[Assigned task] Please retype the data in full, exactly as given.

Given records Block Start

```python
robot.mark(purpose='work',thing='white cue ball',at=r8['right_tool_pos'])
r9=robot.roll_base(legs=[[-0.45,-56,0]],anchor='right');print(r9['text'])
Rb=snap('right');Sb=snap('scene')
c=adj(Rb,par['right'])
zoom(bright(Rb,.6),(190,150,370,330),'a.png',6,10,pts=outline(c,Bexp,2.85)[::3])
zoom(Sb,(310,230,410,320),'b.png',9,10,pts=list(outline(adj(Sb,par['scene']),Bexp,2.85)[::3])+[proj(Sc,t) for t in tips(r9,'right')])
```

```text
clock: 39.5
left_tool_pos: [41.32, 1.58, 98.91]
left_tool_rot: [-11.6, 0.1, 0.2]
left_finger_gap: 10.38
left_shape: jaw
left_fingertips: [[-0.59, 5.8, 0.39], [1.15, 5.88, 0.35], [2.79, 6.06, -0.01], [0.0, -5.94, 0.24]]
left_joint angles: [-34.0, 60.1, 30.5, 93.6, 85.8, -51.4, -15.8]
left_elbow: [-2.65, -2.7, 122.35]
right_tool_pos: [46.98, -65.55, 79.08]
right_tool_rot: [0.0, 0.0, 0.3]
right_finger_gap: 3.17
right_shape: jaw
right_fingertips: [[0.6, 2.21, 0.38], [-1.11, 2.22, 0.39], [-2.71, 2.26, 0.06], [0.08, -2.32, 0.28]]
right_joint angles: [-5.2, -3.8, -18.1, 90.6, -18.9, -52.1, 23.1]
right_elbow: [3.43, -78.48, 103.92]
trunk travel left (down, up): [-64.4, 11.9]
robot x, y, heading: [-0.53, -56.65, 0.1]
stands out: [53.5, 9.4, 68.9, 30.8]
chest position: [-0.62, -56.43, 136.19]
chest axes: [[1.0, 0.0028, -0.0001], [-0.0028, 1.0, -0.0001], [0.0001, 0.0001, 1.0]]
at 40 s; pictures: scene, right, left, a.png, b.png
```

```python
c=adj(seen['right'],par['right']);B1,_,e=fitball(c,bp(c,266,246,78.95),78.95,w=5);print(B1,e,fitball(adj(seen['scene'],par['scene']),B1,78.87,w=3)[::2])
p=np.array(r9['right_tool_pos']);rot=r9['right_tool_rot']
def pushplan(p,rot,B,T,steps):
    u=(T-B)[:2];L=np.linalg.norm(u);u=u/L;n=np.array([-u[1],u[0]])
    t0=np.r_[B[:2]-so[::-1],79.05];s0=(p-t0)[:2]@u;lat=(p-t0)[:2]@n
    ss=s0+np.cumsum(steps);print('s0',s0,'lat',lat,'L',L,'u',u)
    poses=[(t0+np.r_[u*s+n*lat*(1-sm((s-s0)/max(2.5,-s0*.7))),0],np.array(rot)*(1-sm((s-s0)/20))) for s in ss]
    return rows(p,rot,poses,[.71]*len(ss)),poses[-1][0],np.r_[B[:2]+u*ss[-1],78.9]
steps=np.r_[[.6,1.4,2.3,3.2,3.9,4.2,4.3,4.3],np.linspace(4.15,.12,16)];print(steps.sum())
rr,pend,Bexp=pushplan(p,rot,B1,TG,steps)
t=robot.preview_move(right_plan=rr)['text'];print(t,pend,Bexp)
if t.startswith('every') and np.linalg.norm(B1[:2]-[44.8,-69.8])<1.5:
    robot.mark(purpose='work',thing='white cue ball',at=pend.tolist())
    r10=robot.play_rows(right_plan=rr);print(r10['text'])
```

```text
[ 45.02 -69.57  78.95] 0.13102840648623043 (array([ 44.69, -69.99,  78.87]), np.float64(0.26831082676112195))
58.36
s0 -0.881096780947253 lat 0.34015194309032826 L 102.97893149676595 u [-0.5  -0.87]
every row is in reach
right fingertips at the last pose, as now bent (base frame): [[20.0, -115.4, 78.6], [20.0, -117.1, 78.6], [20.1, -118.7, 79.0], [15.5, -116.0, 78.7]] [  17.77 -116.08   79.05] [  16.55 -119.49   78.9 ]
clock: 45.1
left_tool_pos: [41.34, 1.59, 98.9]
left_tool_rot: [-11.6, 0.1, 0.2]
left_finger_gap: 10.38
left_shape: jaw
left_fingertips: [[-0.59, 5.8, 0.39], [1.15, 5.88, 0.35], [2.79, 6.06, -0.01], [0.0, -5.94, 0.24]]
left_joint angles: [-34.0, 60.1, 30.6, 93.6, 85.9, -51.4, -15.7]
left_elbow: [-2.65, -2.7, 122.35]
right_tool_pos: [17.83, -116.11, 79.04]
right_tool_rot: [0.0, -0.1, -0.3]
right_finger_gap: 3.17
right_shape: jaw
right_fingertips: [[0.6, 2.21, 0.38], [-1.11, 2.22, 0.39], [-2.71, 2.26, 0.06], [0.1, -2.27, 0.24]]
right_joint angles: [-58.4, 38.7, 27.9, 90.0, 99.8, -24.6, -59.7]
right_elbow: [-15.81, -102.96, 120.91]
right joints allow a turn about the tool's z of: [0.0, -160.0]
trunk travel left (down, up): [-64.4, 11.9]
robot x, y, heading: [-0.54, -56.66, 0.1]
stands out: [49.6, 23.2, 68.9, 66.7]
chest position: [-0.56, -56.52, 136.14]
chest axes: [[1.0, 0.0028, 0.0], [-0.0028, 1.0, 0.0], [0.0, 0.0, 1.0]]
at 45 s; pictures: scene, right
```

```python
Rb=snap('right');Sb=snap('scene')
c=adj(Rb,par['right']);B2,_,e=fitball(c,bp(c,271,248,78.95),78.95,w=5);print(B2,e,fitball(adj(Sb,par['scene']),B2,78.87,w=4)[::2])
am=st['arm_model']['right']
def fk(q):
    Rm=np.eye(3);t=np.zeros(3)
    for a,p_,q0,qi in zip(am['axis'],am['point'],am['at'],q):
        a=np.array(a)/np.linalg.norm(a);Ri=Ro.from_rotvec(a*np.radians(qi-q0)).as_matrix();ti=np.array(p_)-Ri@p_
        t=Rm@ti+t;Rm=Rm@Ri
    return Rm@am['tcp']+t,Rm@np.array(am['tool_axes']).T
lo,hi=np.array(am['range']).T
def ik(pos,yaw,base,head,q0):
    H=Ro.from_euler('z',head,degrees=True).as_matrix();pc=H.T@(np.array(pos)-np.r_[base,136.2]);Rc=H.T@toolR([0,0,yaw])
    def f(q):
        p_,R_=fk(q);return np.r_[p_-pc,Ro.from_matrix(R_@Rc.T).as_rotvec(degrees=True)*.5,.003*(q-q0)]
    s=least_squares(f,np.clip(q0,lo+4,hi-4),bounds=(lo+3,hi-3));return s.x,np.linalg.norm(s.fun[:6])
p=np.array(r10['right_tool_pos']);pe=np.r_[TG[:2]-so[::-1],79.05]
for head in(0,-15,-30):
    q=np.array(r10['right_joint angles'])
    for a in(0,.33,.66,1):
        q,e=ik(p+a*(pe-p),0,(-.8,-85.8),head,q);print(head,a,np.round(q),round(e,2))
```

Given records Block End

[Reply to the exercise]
```python
robot.mark(purpose='work',thing='white cue ball',at=r8['right_tool_pos'])
r9=robot.roll_base(legs=[[-0.45,-56,0]],anchor='right');print(r9['text'])
Rb=snap('right');Sb=snap('scene')
c=adj(Rb,par['right'])
zoom(bright(Rb,.6),(190,150,370,330),'a.png',6,10,pts=outline(c,Bexp,2.85)[::3])
zoom(Sb,(310,230,410,320),'b.png',9,10,pts=list(outline(adj(Sb,par['scene']),Bexp,2.85)[::3])+[proj(Sc,t) for t in tips(r9,'right')])
```

```text
clock: 39.5
left_tool_pos: [41.32, 1.58, 98.91]
left_tool_rot: [-11.6, 0.1, 0.2]
left_finger_gap: 10.38
left_shape: jaw
left_fingertips: [[-0.59, 5.8, 0.39], [1.15, 5.88, 0.35], [2.79, 6.06, -0.01], [0.0, -5.94, 0.24]]
left_joint angles: [-34.0, 60.1, 30.5, 93.6, 85.8, -51.4, -15.8]
left_elbow: [-2.65, -2.7, 122.35]
right_tool_pos: [46.98, -65.55, 79.08]
right_tool_rot: [0.0, 0.0, 0.3]
right_finger_gap: 3.17
right_shape: jaw
right_fingertips: [[0.6, 2.21, 0.38], [-1.11, 2.22, 0.39], [-2.71, 2.26, 0.06], [0.08, -2.32, 0.28]]
right_joint angles: [-5.2, -3.8, -18.1, 90.6, -18.9, -52.1, 23.1]
right_elbow: [3.43, -78.48, 103.92]
trunk travel left (down, up): [-64.4, 11.9]
robot x, y, heading: [-0.53, -56.65, 0.1]
stands out: [53.5, 9.4, 68.9, 30.8]
chest position: [-0.62, -56.43, 136.19]
chest axes: [[1.0, 0.0028, -0.0001], [-0.0028, 1.0, -0.0001], [0.0001, 0.0001, 1.0]]
at 40 s; pictures: scene, right, left, a.png, b.png
```

```python
c=adj(seen['right'],par['right']);B1,_,e=fitball(c,bp(c,266,246,78.95),78.95,w=5);print(B1,e,fitball(adj(seen['scene'],par['scene']),B1,78.87,w=3)[::2])
p=np.array(r9['right_tool_pos']);rot=r9['right_tool_rot']
def pushplan(p,rot,B,T,steps):
    u=(T-B)[:2];L=np.linalg.norm(u);u=u/L;n=np.array([-u[1],u[0]])
    t0=np.r_[B[:2]-so[::-1],79.05];s0=(p-t0)[:2]@u;lat=(p-t0)[:2]@n
    ss=s0+np.cumsum(steps);print('s0',s0,'lat',lat,'L',L,'u',u)
    poses=[(t0+np.r_[u*s+n*lat*(1-sm((s-s0)/max(2.5,-s0*.7))),0],np.array(rot)*(1-sm((s-s0)/20))) for s in ss]
    return rows(p,rot,poses,[.71]*len(ss)),poses[-1][0],np.r_[B[:2]+u*ss[-1],78.9]
steps=np.r_[[.6,1.4,2.3,3.2,3.9,4.2,4.3,4.3],np.linspace(4.15,.12,16)];print(steps.sum())
rr,pend,Bexp=pushplan(p,rot,B1,TG,steps)
t=robot.preview_move(right_plan=rr)['text'];print(t,pend,Bexp)
if t.startswith('every') and np.linalg.norm(B1[:2]-[44.8,-69.8])<1.5:
    robot.mark(purpose='work',thing='white cue ball',at=pend.tolist())
    r10=robot.play_rows(right_plan=rr);print(r10['text'])
```

```text
[ 45.02 -69.57  78.95] 0.13102840648623043 (array([ 44.69, -69.99,  78.87]), np.float64(0.26831082676112195))
58.36
s0 -0.881096780947253 lat 0.34015194309032826 L 102.97893149676595 u [-0.5  -0.87]
every row is in reach
right fingertips at the last pose, as now bent (base frame): [[20.0, -115.4, 78.6], [20.0, -117.1, 78.6], [20.1, -118.7, 79.0], [15.5, -116.0, 78.7]] [  17.77 -116.08   79.05] [  16.55 -119.49   78.9 ]
clock: 45.1
left_tool_pos: [41.34, 1.59, 98.9]
left_tool_rot: [-11.6, 0.1, 0.2]
left_finger_gap: 10.38
left_shape: jaw
left_fingertips: [[-0.59, 5.8, 0.39], [1.15, 5.88, 0.35], [2.79, 6.06, -0.01], [0.0, -5.94, 0.24]]
left_joint angles: [-34.0, 60.1, 30.6, 93.6, 85.9, -51.4, -15.7]
left_elbow: [-2.65, -2.7, 122.35]
right_tool_pos: [17.83, -116.11, 79.04]
right_tool_rot: [0.0, -0.1, -0.3]
right_finger_gap: 3.17
right_shape: jaw
right_fingertips: [[0.6, 2.21, 0.38], [-1.11, 2.22, 0.39], [-2.71, 2.26, 0.06], [0.1, -2.27, 0.24]]
right_joint angles: [-58.4, 38.7, 27.9, 90.0, 99.8, -24.6, -59.7]
right_elbow: [-15.81, -102.96, 120.91]
right joints allow a turn about the tool's z of: [0.0, -160.0]
trunk travel left (down, up): [-64.4, 11.9]
robot x, y, heading: [-0.54, -56.66, 0.1]
stands out: [49.6, 23.2, 68.9, 66.7]
chest position: [-0.56, -56.52, 136.14]
chest axes: [[1.0, 0.0028, 0.0], [-0.0028, 1.0, 0.0], [0.0, 0.0, 1.0]]
at 45 s; pictures: scene, right
```

```python
Rb=snap('right');Sb=snap('scene')
c=adj(Rb,par['right']);B2,_,e=fitball(c,bp(c,271,248,78.95),78.95,w=5);print(B2,e,fitball(adj(Sb,par['scene']),B2,78.87,w=4)[::2])
am=st['arm_model']['right']
def fk(q):
    Rm=np.eye(3);t=np.zeros(3)
    for a,p_,q0,qi in zip(am['axis'],am['point'],am['at'],q):
        a=np.array(a)/np.linalg.norm(a);Ri=Ro.from_rotvec(a*np.radians(qi-q0)).as_matrix();ti=np.array(p_)-Ri@p_
        t=Rm@ti+t;Rm=Rm@Ri
    return Rm@am['tcp']+t,Rm@np.array(am['tool_axes']).T
lo,hi=np.array(am['range']).T
def ik(pos,yaw,base,head,q0):
    H=Ro.from_euler('z',head,degrees=True).as_matrix();pc=H.T@(np.array(pos)-np.r_[base,136.2]);Rc=H.T@toolR([0,0,yaw])
    def f(q):
        p_,R_=fk(q);return np.r_[p_-pc,Ro.from_matrix(R_@Rc.T).as_rotvec(degrees=True)*.5,.003*(q-q0)]
    s=least_squares(f,np.clip(q0,lo+4,hi-4),bounds=(lo+3,hi-3));return s.x,np.linalg.norm(s.fun[:6])
p=np.array(r10['right_tool_pos']);pe=np.r_[TG[:2]-so[::-1],79.05]
for head in(0,-15,-30):
    q=np.array(r10['right_joint angles'])
    for a in(0,.33,.66,1):
        q,e=ik(p+a*(pe-p),0,(-.8,-85.8),head,q);print(head,a,np.round(q),round(e,2))
```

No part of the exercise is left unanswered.